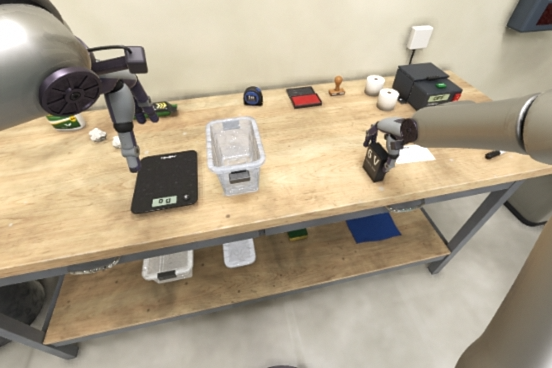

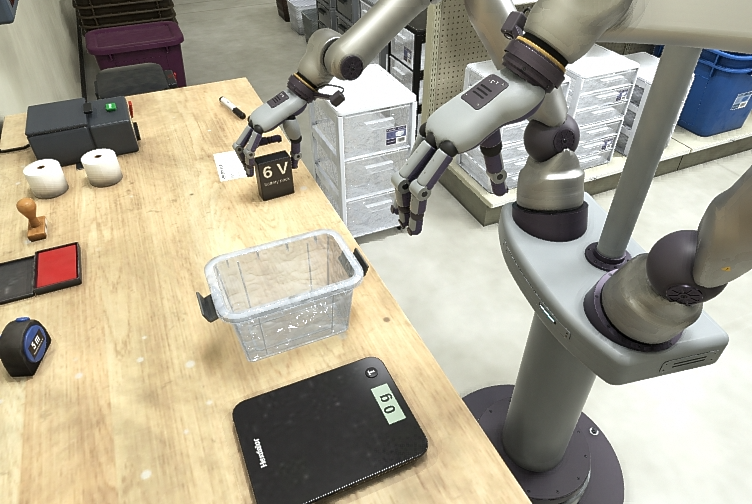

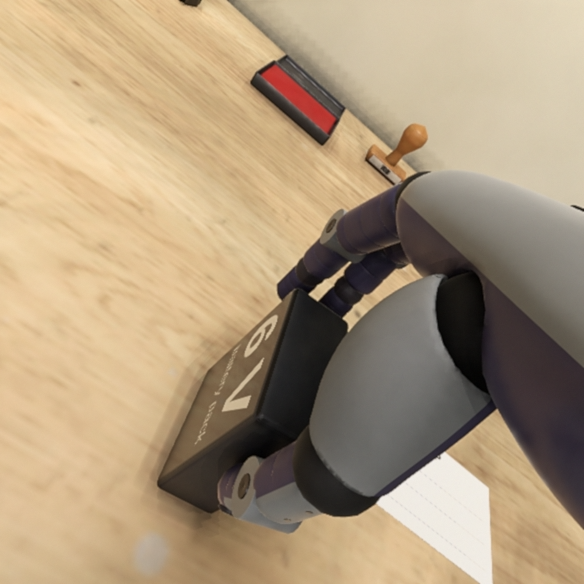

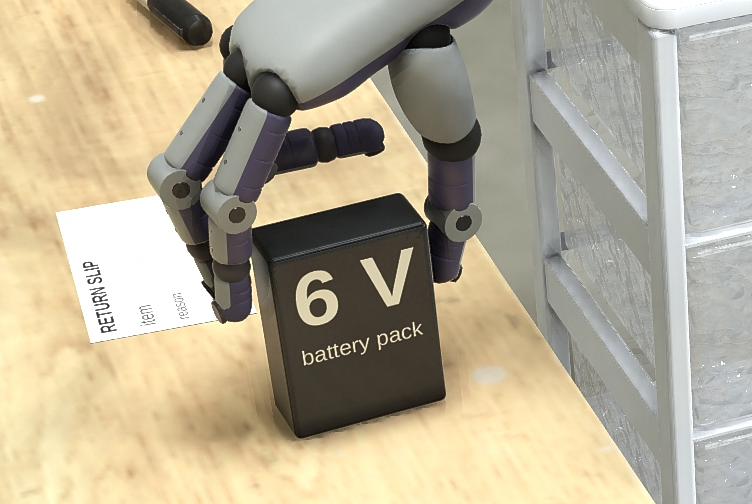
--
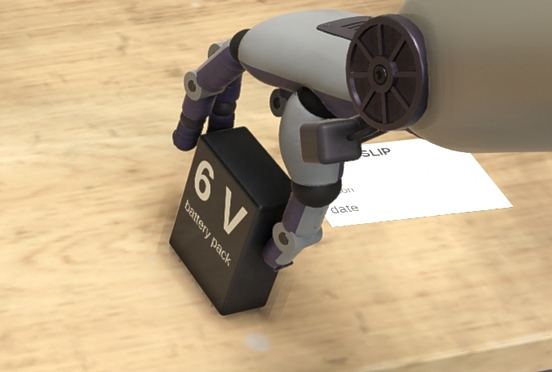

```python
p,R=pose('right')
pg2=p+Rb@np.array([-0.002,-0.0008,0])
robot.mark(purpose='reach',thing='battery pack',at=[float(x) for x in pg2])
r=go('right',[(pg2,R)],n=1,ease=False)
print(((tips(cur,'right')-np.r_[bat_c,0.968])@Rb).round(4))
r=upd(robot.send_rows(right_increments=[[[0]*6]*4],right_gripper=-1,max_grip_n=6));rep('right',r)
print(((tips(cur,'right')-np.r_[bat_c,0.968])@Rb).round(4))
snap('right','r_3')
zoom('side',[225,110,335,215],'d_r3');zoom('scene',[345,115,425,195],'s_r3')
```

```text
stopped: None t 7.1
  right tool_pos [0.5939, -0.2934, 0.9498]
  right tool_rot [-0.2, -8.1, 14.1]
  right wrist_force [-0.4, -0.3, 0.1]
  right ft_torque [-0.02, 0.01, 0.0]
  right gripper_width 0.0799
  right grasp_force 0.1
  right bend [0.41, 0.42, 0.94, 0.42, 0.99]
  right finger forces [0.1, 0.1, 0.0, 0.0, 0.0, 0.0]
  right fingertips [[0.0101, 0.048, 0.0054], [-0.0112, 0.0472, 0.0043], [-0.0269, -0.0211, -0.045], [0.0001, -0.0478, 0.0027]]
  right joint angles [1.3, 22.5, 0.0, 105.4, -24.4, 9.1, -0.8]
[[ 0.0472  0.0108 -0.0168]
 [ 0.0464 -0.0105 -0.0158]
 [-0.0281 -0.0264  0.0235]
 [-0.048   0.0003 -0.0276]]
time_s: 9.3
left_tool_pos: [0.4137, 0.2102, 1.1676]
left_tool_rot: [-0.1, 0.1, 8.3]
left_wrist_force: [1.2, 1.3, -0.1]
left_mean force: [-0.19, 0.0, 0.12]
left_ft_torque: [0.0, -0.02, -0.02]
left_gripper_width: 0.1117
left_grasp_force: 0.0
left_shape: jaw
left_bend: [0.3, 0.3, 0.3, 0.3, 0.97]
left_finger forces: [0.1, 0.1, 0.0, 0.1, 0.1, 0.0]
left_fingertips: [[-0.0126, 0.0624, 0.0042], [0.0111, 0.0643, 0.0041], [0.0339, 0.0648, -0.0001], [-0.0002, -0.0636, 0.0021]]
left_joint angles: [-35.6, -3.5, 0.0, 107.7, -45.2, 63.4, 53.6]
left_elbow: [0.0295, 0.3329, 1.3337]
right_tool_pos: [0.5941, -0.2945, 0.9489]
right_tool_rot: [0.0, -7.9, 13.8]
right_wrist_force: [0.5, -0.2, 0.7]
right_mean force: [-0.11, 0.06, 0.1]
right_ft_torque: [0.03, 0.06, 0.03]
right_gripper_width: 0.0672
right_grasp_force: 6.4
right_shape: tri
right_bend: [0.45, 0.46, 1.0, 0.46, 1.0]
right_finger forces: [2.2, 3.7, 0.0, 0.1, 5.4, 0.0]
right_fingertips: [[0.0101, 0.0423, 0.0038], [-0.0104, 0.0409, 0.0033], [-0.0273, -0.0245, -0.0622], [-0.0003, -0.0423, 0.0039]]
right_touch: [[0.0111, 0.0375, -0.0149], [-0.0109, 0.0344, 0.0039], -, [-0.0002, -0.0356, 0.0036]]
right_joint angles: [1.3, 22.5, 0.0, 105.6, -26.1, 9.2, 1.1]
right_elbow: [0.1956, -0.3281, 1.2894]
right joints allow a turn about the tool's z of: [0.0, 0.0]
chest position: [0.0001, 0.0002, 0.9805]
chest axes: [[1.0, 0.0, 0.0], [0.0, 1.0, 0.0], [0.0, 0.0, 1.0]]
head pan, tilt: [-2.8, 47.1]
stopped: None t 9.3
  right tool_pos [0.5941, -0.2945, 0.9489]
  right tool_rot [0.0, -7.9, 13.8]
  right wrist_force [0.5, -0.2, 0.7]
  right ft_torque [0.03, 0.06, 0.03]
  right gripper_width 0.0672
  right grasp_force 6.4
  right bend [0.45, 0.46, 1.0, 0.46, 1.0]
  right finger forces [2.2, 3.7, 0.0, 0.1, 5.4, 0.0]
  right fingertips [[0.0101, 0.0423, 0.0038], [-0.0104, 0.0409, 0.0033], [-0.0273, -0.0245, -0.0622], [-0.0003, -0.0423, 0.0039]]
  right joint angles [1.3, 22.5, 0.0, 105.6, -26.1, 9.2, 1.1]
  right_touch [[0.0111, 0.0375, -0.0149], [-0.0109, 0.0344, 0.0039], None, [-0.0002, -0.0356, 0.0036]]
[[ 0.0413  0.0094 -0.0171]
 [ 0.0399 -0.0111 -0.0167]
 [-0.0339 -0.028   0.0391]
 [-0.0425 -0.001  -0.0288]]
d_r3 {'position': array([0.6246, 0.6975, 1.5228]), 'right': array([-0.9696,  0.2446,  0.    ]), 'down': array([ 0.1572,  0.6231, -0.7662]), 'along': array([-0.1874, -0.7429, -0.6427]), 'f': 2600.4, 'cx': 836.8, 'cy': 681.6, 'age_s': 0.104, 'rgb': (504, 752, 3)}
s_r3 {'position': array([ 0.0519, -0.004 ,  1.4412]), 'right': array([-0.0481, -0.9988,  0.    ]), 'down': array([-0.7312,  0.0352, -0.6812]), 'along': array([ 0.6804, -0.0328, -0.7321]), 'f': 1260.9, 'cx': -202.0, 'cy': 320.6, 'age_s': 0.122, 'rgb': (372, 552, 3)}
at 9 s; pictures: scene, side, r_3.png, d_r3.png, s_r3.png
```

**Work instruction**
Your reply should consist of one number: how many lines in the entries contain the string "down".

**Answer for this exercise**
2